Not entirely true. Lucy had spent maybe one day on it remotely from Stowe. Once Marino had begun the process, the hospital was cooperative, e-mailing certain information without protest because it was a personnel issue, a matter pertaining to a former employee, and Marino had suggested as only he could that the more helpful Park General was, the more likely the matter could be resolved diplomatically, discreetly. Warrants and court orders and a former employee who was now famous, and the situation would be all over the news. Unnecessary when maybe nobody was going to be charged with anything in the end, and what a shame to put Farrah Lacy’s family through so much pain again, and wasn’t it pitiful the way everybody sued these days, Marino had said, or words to that effect.
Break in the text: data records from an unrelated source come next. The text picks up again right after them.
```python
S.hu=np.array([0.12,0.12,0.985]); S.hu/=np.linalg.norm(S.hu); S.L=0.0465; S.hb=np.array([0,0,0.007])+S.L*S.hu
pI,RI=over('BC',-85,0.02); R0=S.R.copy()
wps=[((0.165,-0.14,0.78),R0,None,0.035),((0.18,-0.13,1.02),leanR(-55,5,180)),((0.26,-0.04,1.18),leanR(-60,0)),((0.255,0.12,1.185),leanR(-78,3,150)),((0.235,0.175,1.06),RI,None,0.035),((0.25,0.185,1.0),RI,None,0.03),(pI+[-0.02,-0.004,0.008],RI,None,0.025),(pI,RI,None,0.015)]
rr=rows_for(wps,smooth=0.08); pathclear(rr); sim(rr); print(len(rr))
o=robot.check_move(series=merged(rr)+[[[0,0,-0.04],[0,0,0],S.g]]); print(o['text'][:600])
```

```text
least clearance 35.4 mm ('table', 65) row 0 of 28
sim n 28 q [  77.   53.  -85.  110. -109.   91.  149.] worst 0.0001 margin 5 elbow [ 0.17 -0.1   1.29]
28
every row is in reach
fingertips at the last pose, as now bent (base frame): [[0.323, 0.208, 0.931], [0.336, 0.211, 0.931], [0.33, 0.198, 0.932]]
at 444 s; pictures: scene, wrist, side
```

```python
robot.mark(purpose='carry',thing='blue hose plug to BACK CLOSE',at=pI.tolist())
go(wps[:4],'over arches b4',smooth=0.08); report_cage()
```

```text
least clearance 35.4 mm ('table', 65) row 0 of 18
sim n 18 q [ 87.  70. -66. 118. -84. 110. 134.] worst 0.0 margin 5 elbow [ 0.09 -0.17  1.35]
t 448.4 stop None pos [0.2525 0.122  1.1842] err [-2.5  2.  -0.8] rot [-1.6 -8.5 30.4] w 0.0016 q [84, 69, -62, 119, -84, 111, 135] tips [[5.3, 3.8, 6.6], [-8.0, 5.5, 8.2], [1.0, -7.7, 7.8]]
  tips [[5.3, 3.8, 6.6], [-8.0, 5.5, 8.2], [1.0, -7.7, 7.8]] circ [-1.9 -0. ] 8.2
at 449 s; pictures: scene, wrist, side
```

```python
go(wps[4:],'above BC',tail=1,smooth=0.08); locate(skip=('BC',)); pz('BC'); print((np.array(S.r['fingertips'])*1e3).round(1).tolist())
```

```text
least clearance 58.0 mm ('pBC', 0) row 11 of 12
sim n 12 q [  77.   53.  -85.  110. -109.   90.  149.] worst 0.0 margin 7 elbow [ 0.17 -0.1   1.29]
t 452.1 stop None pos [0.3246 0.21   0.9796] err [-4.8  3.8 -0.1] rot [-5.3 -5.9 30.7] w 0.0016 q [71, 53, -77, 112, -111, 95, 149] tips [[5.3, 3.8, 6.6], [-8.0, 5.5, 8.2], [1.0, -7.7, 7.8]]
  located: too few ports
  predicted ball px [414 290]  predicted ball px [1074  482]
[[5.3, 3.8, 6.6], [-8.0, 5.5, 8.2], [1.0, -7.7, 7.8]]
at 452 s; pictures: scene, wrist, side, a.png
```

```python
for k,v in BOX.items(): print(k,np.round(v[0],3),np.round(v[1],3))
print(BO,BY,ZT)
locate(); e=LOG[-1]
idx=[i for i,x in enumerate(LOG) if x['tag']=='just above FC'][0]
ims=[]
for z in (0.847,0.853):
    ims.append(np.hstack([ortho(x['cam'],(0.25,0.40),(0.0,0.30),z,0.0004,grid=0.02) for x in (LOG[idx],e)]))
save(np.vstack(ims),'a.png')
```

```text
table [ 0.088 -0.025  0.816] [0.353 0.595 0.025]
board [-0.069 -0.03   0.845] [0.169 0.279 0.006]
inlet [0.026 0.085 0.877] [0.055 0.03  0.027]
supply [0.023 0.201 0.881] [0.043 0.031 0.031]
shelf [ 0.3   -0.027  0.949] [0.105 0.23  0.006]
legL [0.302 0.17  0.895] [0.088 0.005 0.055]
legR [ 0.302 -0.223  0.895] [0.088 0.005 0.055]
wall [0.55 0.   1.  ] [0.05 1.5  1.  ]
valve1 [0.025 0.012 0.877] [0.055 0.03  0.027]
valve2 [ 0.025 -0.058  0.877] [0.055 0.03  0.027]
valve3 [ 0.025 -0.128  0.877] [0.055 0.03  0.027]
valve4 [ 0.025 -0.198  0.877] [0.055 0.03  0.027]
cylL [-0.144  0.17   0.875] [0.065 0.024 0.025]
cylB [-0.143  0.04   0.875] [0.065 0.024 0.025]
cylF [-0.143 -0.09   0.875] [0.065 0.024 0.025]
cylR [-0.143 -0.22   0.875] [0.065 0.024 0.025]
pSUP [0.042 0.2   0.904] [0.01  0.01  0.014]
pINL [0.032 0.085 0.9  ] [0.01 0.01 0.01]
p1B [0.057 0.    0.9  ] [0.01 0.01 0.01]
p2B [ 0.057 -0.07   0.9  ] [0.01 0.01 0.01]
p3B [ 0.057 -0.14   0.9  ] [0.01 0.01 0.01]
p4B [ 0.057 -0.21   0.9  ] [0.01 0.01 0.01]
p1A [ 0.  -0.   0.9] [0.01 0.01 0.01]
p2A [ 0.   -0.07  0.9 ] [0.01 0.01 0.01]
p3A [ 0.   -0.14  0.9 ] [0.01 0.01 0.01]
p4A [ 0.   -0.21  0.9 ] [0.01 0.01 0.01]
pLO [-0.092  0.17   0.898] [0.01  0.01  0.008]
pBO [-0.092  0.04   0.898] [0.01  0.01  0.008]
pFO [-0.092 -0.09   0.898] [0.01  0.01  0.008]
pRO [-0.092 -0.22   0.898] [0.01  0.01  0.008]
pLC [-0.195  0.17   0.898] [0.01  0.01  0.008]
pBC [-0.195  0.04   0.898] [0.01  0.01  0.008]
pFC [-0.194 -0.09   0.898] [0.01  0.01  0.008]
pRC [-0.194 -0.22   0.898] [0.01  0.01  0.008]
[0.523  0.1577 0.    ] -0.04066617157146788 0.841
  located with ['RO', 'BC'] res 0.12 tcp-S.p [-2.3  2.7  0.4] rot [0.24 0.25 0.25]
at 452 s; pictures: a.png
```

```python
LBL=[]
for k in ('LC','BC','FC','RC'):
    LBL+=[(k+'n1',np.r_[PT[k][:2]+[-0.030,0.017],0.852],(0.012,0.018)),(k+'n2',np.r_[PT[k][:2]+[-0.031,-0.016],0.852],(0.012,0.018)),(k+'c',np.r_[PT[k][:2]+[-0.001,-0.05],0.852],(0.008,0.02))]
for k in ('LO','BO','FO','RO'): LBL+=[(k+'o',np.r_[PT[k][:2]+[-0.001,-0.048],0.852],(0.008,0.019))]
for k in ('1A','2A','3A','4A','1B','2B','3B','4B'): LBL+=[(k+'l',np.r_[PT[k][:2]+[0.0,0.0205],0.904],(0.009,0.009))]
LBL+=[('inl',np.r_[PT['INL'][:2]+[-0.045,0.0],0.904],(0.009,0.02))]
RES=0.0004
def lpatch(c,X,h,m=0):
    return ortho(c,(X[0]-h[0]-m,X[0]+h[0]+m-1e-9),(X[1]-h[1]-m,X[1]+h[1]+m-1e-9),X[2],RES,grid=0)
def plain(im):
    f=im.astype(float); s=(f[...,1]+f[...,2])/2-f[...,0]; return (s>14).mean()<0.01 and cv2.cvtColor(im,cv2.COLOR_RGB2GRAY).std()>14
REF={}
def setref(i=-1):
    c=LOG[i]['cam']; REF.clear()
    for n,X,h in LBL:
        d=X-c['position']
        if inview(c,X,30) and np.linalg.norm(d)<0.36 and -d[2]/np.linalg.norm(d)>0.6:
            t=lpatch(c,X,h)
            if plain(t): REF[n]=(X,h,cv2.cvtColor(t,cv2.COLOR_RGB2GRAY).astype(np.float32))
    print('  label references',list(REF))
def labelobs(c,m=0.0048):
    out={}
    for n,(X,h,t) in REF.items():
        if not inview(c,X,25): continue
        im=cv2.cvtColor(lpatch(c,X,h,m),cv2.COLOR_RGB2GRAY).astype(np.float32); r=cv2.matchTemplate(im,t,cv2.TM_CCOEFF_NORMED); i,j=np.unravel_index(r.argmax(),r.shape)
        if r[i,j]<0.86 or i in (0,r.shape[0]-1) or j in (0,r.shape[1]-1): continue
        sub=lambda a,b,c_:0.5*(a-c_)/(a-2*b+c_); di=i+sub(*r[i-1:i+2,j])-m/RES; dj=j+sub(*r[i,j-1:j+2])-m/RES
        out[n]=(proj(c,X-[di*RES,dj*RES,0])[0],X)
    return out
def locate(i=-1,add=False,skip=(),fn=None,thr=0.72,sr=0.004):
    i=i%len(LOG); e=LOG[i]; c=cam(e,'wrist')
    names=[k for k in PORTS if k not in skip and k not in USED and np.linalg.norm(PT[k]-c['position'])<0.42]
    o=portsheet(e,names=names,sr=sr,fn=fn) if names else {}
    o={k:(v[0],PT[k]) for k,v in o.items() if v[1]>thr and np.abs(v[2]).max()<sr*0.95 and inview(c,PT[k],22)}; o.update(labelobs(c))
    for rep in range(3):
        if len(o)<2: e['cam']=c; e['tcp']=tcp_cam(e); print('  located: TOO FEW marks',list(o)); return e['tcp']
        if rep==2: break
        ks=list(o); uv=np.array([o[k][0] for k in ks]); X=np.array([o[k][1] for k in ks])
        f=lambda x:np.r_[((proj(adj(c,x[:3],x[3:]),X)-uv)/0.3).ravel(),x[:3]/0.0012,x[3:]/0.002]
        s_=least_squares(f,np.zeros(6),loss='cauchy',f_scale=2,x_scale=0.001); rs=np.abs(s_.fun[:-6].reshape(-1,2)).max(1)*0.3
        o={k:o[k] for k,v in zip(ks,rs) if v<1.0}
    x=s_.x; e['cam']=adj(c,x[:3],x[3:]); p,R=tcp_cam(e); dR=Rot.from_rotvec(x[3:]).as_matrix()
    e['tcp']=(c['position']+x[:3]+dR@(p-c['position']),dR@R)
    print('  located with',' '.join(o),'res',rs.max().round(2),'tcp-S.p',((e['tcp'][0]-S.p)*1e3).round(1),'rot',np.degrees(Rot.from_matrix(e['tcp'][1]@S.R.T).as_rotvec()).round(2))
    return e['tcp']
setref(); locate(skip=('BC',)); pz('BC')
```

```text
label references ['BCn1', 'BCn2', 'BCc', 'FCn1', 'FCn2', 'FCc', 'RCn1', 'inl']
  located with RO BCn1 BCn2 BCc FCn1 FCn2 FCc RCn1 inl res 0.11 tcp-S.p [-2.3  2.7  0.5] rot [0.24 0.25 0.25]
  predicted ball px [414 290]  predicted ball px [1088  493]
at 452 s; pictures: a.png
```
“Let me refresh your memory,” Berger said to Hap Judd. “You went into the ICU, into the room next to Farrah’s on the night of July sixth, 2004, to draw blood from a different patient, this one quite elderly. She had terrible veins, so you volunteered to take care of her, since you could get blood from a stone.”
“I can show you her chart,” Lucy said.
Another bluff. Lucy could show no such thing. The hospital absolutely hadn’t given Berger’s office access to other patients’ confidential information.
“I can pull up the video of you going in there with your gloves on, with your cart, going into her room.” Lucy was unrelenting. “I can pull up video of every room you ever went into at Park General, including Farrah’s.”